Strains are largely defined by the HN system – this refers to two glycoproteins: hemagglutinin and neuraminidase. So H1N1 (swine flu), for example, has the first variation of both hemagglutinin and neuraminidase, while the bird flu is H5N1.
Flu vaccines have activity against specific strains. Usually they include three strains out of the many possibilities. In the last two years H1N1 has been incorporated into the flu vaccine. There is also evidence that after getting the flu vaccine for many years a person can develop fairly broad resistance to many flu strains, and they are less susceptible to the flu in general.

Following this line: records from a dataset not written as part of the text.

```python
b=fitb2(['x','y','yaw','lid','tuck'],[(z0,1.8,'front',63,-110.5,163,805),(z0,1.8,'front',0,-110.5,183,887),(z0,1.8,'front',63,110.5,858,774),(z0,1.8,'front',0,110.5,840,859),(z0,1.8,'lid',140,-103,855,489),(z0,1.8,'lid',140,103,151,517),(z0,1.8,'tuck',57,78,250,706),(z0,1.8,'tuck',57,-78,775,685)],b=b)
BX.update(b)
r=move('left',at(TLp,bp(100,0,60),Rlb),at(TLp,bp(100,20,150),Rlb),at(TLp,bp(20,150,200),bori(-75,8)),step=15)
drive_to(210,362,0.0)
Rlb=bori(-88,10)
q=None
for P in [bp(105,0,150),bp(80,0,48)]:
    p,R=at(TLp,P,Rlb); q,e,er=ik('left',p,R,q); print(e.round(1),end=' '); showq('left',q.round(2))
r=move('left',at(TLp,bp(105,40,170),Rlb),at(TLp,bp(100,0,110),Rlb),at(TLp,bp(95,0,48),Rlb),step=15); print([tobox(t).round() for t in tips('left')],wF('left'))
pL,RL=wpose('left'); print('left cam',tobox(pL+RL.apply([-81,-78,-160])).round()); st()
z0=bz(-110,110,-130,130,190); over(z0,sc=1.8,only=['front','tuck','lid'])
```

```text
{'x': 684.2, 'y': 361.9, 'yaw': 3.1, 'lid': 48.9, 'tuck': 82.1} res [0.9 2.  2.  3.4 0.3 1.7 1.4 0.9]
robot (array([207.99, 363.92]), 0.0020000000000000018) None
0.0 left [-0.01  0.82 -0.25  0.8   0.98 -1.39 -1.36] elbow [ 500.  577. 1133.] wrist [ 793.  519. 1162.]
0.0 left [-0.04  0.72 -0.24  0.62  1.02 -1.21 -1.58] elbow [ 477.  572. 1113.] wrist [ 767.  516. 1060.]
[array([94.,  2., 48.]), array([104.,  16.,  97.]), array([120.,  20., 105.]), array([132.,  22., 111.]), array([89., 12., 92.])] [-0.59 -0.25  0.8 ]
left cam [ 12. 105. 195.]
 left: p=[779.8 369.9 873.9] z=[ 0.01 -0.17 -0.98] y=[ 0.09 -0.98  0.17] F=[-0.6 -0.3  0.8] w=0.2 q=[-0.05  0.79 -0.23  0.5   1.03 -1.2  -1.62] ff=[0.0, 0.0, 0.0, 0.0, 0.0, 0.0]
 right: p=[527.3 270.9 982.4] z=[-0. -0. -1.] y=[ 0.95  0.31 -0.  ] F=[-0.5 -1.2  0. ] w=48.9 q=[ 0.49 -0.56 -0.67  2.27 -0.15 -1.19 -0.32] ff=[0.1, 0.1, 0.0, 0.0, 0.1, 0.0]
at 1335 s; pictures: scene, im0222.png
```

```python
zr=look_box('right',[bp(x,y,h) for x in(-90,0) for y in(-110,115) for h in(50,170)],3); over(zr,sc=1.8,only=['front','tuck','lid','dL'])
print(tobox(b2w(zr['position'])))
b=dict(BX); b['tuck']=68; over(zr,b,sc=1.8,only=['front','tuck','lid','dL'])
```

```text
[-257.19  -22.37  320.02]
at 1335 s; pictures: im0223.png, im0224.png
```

The holy grail of flu vaccines, however, is to develop a universal flu vaccine, one that targets structures on the flu virus that are conserved or common across all strains, instead of targeting structures that are specific to one strain. Researchers are working on the universal flu vaccine, and recently announced progress in this area. It is possible that we could have a universal flu vaccine by 2016. Until then, it is recommended that you get the flu vaccine every year. (Now would be a good time if you have not gotten your vaccine yet this year.)
The last question is this, “isn’t it possible that doing so weakens our natural immune system?” This is a common claim of the anti-vaccine movement (the e-mailer is clearly not anti-vaccine, but you can see how misinformation spreads). Vaccines do not weaken the immune system, they strengthen it. The concept behind vaccines is that they expose the immune system to proteins, killed viruses, parts of viruses or bacteria, or attenuated viruses or bacteria (which are alive but not virulent). The immune system will react as if there is an infection, making antibodies against the structures, including the memory cells that will be able to react the next time the immune system sees the same proteins or structures. Therefore, when the host is exposed to the infecting organism they can mount a much more vigorous immune response and fight off the invader before a clinical infection occurs.
The immune system is therefore strengthened, not weakened. I have never been able to figure out what the reason is to believe vaccines can weaken the immune system. It seems that some people may believe the vaccines fight off infection without using the immune system, as is suggested by the e-mailer’s reference to the “natural immune system,” as if the vaccine represents an artificial immune system. Vaccine works through the immune system – it does not replace it.
There is a real question about the strength and duration of the immune response from vaccines vs a natural infection. Infections do often produce greater and longer lasting immunity from vaccines, because the immune response is often in proportion to the duration of exposure, and an infection can produce more exposure than a vaccine. But scientists track the immune response to vaccine by measuring antibody levels. For many vaccine types sufficient antibody levels last for decades or even a lifetime, so even when they are not as long as the infection they are still robust and long lasting. For others booster shots are required.
In any case this is all better than getting the actual infection. The e-mailer’s suggestion that we can easily fight off infections (again, I assume they mean the flu) is not accurate. Most healthy individuals will weather the flu just fine, but will be miserable for a week or so. For me avoiding a week of the flu is worth getting a shot. But also the flu causes hundreds of thousands of hospitalizations in the US every year, and from 3-49 thousand deaths (it varies greatly from year to year). Also, there are many people in the community who are not healthy, or cannot get vaccinated, so getting the vaccine can help them as well.
The flu vaccine, and vaccines in general, are a safe and effective public health measure. There are some common misconceptions, however, that need to be cleared up on a regular basis. Further, there is a dedicated campaign of ideologically motivated misinformation about vaccines, requiring an equal campaign of public education about the true state of the science.